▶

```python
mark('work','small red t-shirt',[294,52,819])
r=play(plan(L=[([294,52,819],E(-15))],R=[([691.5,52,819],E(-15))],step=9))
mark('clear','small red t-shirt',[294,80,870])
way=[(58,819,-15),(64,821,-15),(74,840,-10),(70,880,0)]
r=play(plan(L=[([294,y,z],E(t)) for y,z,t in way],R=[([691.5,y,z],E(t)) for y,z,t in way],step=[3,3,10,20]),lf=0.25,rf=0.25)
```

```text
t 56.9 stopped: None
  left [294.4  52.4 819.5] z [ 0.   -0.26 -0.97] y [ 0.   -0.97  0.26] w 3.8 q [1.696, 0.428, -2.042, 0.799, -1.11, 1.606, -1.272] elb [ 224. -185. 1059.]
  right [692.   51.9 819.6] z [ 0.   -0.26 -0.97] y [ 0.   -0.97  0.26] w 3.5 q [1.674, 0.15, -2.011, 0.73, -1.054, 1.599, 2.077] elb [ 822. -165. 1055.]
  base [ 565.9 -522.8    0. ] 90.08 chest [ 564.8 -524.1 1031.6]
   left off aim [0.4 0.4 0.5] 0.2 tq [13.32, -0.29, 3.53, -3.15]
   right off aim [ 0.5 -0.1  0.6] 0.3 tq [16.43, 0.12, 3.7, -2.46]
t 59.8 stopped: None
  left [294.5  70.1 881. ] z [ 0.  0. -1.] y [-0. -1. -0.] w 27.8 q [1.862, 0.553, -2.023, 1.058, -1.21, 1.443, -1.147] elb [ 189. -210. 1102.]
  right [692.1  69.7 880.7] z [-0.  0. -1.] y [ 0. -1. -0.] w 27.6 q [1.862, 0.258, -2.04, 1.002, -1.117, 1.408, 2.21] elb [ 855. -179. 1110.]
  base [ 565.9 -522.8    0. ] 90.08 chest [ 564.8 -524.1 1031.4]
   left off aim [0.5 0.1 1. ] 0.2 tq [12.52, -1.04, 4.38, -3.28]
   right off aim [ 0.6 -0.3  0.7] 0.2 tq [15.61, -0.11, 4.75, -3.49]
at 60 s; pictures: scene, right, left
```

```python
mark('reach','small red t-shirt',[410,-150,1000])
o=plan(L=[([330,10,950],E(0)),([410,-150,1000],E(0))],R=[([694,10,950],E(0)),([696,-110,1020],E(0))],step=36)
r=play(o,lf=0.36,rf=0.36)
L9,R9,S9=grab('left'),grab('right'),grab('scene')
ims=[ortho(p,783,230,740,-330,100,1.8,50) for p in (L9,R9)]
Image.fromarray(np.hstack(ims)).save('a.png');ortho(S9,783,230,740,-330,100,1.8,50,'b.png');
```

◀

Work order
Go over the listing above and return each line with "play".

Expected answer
r=play(plan(L=[([294,52,819],E(-15))],R=[([691.5,52,819],E(-15))],step=9))
r=play(plan(L=[([294,y,z],E(t)) for y,z,t in way],R=[([691.5,y,z],E(t)) for y,z,t in way],step=[3,3,10,20]),lf=0.25,rf=0.25)
r=play(o,lf=0.36,rf=0.36)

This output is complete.